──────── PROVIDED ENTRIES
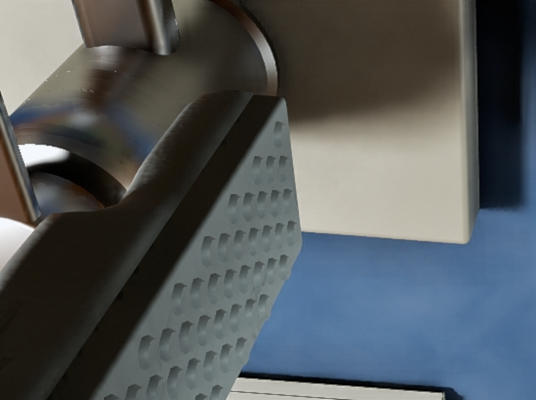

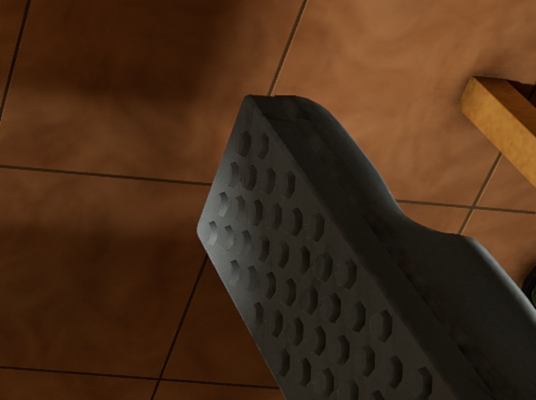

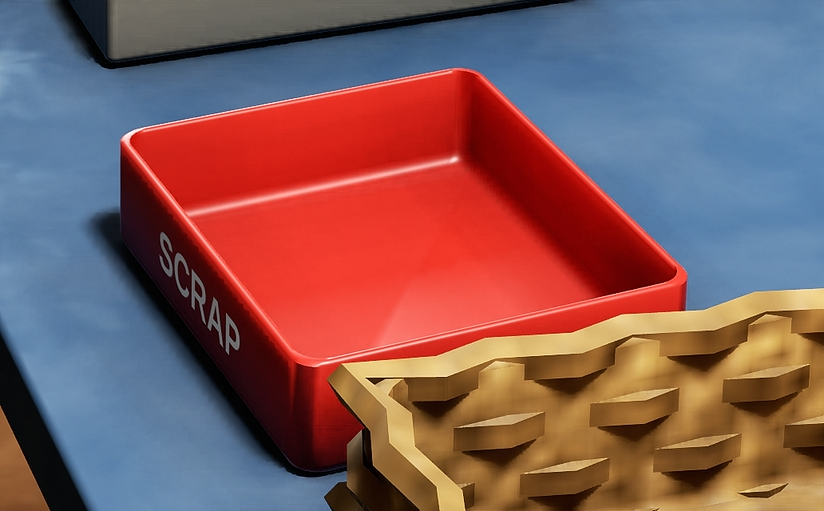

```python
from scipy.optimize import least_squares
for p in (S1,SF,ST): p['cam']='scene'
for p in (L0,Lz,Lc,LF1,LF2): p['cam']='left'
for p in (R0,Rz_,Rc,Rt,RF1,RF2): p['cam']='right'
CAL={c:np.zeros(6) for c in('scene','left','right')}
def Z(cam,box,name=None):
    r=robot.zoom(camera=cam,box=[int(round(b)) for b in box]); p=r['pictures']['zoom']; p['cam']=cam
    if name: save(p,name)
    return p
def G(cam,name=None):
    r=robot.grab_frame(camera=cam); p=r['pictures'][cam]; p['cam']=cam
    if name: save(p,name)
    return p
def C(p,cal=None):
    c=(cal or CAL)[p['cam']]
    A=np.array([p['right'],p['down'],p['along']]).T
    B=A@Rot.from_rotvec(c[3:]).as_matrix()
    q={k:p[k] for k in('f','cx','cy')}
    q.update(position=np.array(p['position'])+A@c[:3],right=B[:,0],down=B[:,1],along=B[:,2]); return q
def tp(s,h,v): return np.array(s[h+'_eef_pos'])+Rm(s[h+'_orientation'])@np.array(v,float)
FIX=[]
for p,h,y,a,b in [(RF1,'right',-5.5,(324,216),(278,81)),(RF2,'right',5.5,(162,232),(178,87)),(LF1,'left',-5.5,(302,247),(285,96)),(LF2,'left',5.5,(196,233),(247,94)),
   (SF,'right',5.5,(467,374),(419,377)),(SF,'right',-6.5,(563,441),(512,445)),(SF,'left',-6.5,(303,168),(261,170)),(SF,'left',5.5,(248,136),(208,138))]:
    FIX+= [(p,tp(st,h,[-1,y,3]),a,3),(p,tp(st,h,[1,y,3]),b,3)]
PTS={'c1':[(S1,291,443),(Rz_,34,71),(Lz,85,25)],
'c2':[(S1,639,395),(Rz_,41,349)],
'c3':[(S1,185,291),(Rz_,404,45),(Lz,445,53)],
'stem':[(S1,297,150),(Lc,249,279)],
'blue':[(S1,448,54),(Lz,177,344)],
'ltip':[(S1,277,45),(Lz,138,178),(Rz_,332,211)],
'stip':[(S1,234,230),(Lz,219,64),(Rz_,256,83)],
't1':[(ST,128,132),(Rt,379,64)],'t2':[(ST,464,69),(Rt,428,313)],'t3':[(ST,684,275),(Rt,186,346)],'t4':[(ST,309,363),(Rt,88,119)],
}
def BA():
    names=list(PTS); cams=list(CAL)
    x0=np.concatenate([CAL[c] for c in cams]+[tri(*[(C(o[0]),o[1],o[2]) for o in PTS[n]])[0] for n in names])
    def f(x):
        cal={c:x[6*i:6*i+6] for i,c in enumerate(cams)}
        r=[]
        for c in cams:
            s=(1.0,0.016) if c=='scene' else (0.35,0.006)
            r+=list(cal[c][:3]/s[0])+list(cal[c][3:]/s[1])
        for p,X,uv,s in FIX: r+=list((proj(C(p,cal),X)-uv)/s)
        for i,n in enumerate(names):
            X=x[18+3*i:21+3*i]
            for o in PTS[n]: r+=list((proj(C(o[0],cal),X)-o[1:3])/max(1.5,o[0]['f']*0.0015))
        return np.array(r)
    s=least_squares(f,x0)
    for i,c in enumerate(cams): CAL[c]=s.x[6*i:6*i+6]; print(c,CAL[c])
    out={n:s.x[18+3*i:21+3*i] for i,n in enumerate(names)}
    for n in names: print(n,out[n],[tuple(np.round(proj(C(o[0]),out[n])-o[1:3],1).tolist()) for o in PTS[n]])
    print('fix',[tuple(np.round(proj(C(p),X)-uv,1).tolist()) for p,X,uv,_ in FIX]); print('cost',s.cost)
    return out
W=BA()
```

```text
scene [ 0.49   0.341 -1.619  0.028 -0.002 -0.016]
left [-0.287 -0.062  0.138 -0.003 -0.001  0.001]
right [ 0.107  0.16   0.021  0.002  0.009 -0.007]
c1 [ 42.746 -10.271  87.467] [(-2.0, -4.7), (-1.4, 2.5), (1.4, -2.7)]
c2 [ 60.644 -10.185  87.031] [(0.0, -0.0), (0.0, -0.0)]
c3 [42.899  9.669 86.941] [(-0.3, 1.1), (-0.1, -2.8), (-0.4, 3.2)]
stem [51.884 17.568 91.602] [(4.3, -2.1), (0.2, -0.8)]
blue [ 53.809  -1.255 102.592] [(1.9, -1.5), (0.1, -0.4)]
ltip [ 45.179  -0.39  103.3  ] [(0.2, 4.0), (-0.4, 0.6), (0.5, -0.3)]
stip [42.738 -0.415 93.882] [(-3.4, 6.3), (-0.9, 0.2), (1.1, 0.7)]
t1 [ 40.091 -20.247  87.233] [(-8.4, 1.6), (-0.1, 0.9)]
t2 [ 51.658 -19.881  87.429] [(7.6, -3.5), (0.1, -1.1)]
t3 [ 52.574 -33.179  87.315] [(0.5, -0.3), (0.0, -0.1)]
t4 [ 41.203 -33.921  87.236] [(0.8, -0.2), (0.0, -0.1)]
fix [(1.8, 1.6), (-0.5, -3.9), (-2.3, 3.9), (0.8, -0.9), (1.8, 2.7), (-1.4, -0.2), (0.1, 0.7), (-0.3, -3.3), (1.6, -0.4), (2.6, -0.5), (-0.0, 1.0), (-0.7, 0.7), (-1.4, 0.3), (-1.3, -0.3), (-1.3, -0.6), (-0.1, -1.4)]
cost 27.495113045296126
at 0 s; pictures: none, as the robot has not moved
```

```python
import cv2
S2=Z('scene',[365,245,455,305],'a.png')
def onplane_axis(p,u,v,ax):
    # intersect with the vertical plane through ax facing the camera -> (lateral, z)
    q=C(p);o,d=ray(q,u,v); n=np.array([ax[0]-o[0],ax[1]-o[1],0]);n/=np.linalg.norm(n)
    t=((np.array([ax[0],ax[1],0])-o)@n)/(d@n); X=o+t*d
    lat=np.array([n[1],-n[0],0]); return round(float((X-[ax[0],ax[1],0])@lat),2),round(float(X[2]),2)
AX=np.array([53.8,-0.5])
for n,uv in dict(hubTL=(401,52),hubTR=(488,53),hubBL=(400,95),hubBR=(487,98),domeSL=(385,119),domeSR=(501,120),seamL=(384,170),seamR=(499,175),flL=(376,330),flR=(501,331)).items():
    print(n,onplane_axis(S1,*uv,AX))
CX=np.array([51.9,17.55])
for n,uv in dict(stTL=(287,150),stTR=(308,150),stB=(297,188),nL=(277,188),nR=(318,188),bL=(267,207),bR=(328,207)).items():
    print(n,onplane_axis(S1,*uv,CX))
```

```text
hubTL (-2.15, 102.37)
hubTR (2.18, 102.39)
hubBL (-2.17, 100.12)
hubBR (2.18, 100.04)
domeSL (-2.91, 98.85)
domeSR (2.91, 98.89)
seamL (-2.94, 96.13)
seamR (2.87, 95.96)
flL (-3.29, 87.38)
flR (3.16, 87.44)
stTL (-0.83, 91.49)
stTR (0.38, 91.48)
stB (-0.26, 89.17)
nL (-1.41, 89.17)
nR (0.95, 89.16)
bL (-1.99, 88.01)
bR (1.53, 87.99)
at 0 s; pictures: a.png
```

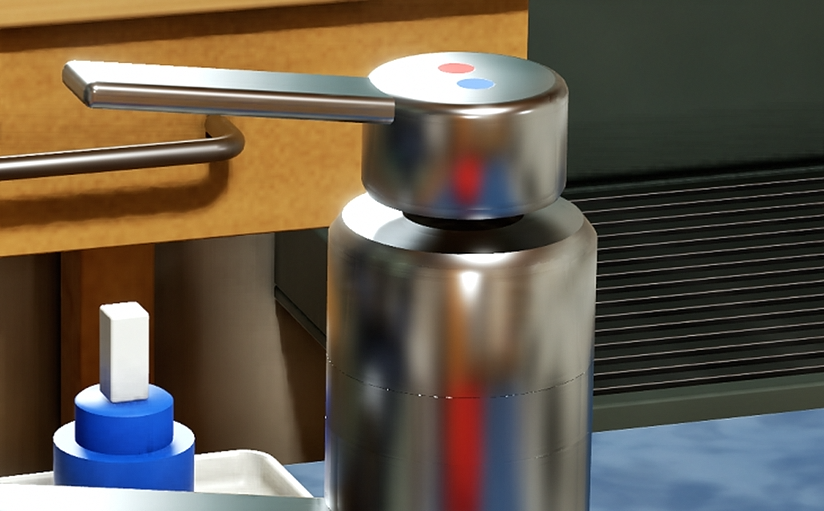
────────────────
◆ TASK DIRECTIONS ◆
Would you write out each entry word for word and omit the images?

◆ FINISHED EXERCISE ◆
```python
from scipy.optimize import least_squares
for p in (S1,SF,ST): p['cam']='scene'
for p in (L0,Lz,Lc,LF1,LF2): p['cam']='left'
for p in (R0,Rz_,Rc,Rt,RF1,RF2): p['cam']='right'
CAL={c:np.zeros(6) for c in('scene','left','right')}
def Z(cam,box,name=None):
    r=robot.zoom(camera=cam,box=[int(round(b)) for b in box]); p=r['pictures']['zoom']; p['cam']=cam
    if name: save(p,name)
    return p
def G(cam,name=None):
    r=robot.grab_frame(camera=cam); p=r['pictures'][cam]; p['cam']=cam
    if name: save(p,name)
    return p
def C(p,cal=None):
    c=(cal or CAL)[p['cam']]
    A=np.array([p['right'],p['down'],p['along']]).T
    B=A@Rot.from_rotvec(c[3:]).as_matrix()
    q={k:p[k] for k in('f','cx','cy')}
    q.update(position=np.array(p['position'])+A@c[:3],right=B[:,0],down=B[:,1],along=B[:,2]); return q
def tp(s,h,v): return np.array(s[h+'_eef_pos'])+Rm(s[h+'_orientation'])@np.array(v,float)
FIX=[]
for p,h,y,a,b in [(RF1,'right',-5.5,(324,216),(278,81)),(RF2,'right',5.5,(162,232),(178,87)),(LF1,'left',-5.5,(302,247),(285,96)),(LF2,'left',5.5,(196,233),(247,94)),
   (SF,'right',5.5,(467,374),(419,377)),(SF,'right',-6.5,(563,441),(512,445)),(SF,'left',-6.5,(303,168),(261,170)),(SF,'left',5.5,(248,136),(208,138))]:
    FIX+= [(p,tp(st,h,[-1,y,3]),a,3),(p,tp(st,h,[1,y,3]),b,3)]
PTS={'c1':[(S1,291,443),(Rz_,34,71),(Lz,85,25)],
'c2':[(S1,639,395),(Rz_,41,349)],
'c3':[(S1,185,291),(Rz_,404,45),(Lz,445,53)],
'stem':[(S1,297,150),(Lc,249,279)],
'blue':[(S1,448,54),(Lz,177,344)],
'ltip':[(S1,277,45),(Lz,138,178),(Rz_,332,211)],
'stip':[(S1,234,230),(Lz,219,64),(Rz_,256,83)],
't1':[(ST,128,132),(Rt,379,64)],'t2':[(ST,464,69),(Rt,428,313)],'t3':[(ST,684,275),(Rt,186,346)],'t4':[(ST,309,363),(Rt,88,119)],
}
def BA():
    names=list(PTS); cams=list(CAL)
    x0=np.concatenate([CAL[c] for c in cams]+[tri(*[(C(o[0]),o[1],o[2]) for o in PTS[n]])[0] for n in names])
    def f(x):
        cal={c:x[6*i:6*i+6] for i,c in enumerate(cams)}
        r=[]
        for c in cams:
            s=(1.0,0.016) if c=='scene' else (0.35,0.006)
            r+=list(cal[c][:3]/s[0])+list(cal[c][3:]/s[1])
        for p,X,uv,s in FIX: r+=list((proj(C(p,cal),X)-uv)/s)
        for i,n in enumerate(names):
            X=x[18+3*i:21+3*i]
            for o in PTS[n]: r+=list((proj(C(o[0],cal),X)-o[1:3])/max(1.5,o[0]['f']*0.0015))
        return np.array(r)
    s=least_squares(f,x0)
    for i,c in enumerate(cams): CAL[c]=s.x[6*i:6*i+6]; print(c,CAL[c])
    out={n:s.x[18+3*i:21+3*i] for i,n in enumerate(names)}
    for n in names: print(n,out[n],[tuple(np.round(proj(C(o[0]),out[n])-o[1:3],1).tolist()) for o in PTS[n]])
    print('fix',[tuple(np.round(proj(C(p),X)-uv,1).tolist()) for p,X,uv,_ in FIX]); print('cost',s.cost)
    return out
W=BA()
```

```text
scene [ 0.49   0.341 -1.619  0.028 -0.002 -0.016]
left [-0.287 -0.062  0.138 -0.003 -0.001  0.001]
right [ 0.107  0.16   0.021  0.002  0.009 -0.007]
c1 [ 42.746 -10.271  87.467] [(-2.0, -4.7), (-1.4, 2.5), (1.4, -2.7)]
c2 [ 60.644 -10.185  87.031] [(0.0, -0.0), (0.0, -0.0)]
c3 [42.899  9.669 86.941] [(-0.3, 1.1), (-0.1, -2.8), (-0.4, 3.2)]
stem [51.884 17.568 91.602] [(4.3, -2.1), (0.2, -0.8)]
blue [ 53.809  -1.255 102.592] [(1.9, -1.5), (0.1, -0.4)]
ltip [ 45.179  -0.39  103.3  ] [(0.2, 4.0), (-0.4, 0.6), (0.5, -0.3)]
stip [42.738 -0.415 93.882] [(-3.4, 6.3), (-0.9, 0.2), (1.1, 0.7)]
t1 [ 40.091 -20.247  87.233] [(-8.4, 1.6), (-0.1, 0.9)]
t2 [ 51.658 -19.881  87.429] [(7.6, -3.5), (0.1, -1.1)]
t3 [ 52.574 -33.179  87.315] [(0.5, -0.3), (0.0, -0.1)]
t4 [ 41.203 -33.921  87.236] [(0.8, -0.2), (0.0, -0.1)]
fix [(1.8, 1.6), (-0.5, -3.9), (-2.3, 3.9), (0.8, -0.9), (1.8, 2.7), (-1.4, -0.2), (0.1, 0.7), (-0.3, -3.3), (1.6, -0.4), (2.6, -0.5), (-0.0, 1.0), (-0.7, 0.7), (-1.4, 0.3), (-1.3, -0.3), (-1.3, -0.6), (-0.1, -1.4)]
cost 27.495113045296126
at 0 s; pictures: none, as the robot has not moved
```

```python
import cv2
S2=Z('scene',[365,245,455,305],'a.png')
def onplane_axis(p,u,v,ax):
    # intersect with the vertical plane through ax facing the camera -> (lateral, z)
    q=C(p);o,d=ray(q,u,v); n=np.array([ax[0]-o[0],ax[1]-o[1],0]);n/=np.linalg.norm(n)
    t=((np.array([ax[0],ax[1],0])-o)@n)/(d@n); X=o+t*d
    lat=np.array([n[1],-n[0],0]); return round(float((X-[ax[0],ax[1],0])@lat),2),round(float(X[2]),2)
AX=np.array([53.8,-0.5])
for n,uv in dict(hubTL=(401,52),hubTR=(488,53),hubBL=(400,95),hubBR=(487,98),domeSL=(385,119),domeSR=(501,120),seamL=(384,170),seamR=(499,175),flL=(376,330),flR=(501,331)).items():
    print(n,onplane_axis(S1,*uv,AX))
CX=np.array([51.9,17.55])
for n,uv in dict(stTL=(287,150),stTR=(308,150),stB=(297,188),nL=(277,188),nR=(318,188),bL=(267,207),bR=(328,207)).items():
    print(n,onplane_axis(S1,*uv,CX))
```

```text
hubTL (-2.15, 102.37)
hubTR (2.18, 102.39)
hubBL (-2.17, 100.12)
hubBR (2.18, 100.04)
domeSL (-2.91, 98.85)
domeSR (2.91, 98.89)
seamL (-2.94, 96.13)
seamR (2.87, 95.96)
flL (-3.29, 87.38)
flR (3.16, 87.44)
stTL (-0.83, 91.49)
stTR (0.38, 91.48)
stB (-0.26, 89.17)
nL (-1.41, 89.17)
nR (0.95, 89.16)
bL (-1.99, 88.01)
bR (1.53, 87.99)
at 0 s; pictures: a.png
```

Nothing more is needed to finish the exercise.